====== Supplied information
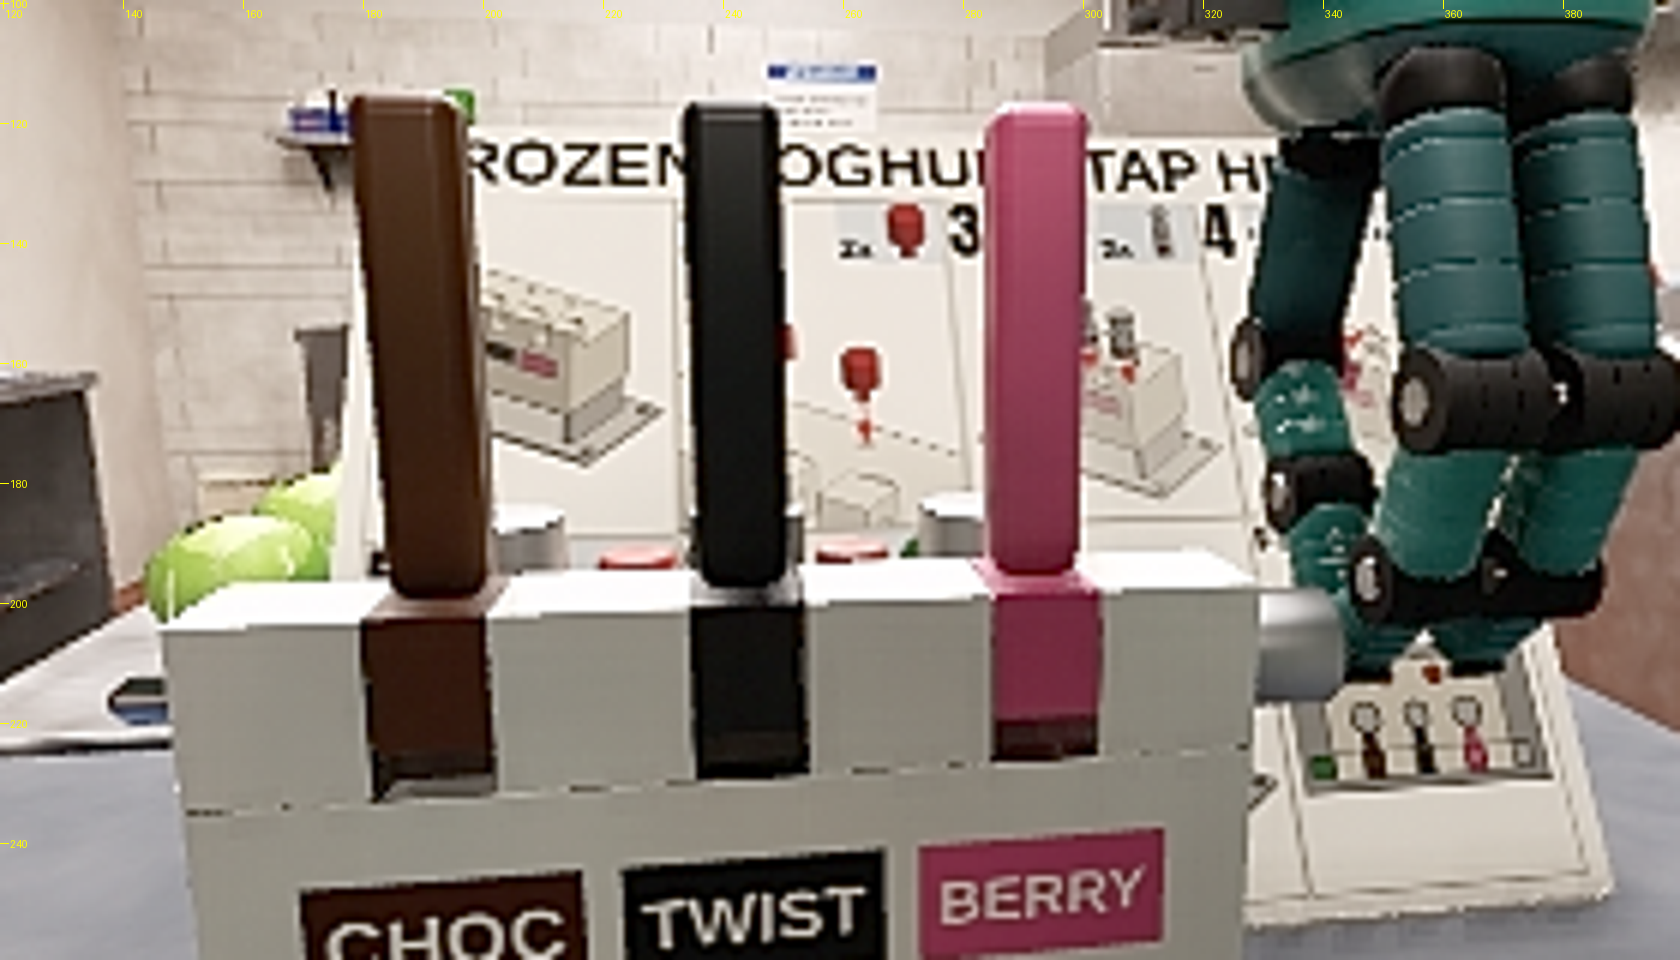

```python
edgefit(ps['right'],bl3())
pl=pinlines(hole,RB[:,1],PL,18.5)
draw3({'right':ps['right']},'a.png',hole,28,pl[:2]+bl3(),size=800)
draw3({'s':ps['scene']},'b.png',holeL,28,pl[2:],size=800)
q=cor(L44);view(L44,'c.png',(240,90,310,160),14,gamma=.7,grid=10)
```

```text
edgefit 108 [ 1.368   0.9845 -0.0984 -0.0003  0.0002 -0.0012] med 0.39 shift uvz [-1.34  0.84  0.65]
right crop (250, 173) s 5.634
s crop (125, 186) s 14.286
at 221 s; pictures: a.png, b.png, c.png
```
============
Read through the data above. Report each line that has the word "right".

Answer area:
edgefit(ps['right'],bl3())
draw3({'right':ps['right']},'a.png',hole,28,pl[:2]+bl3(),size=800)
right crop (250, 173) s 5.634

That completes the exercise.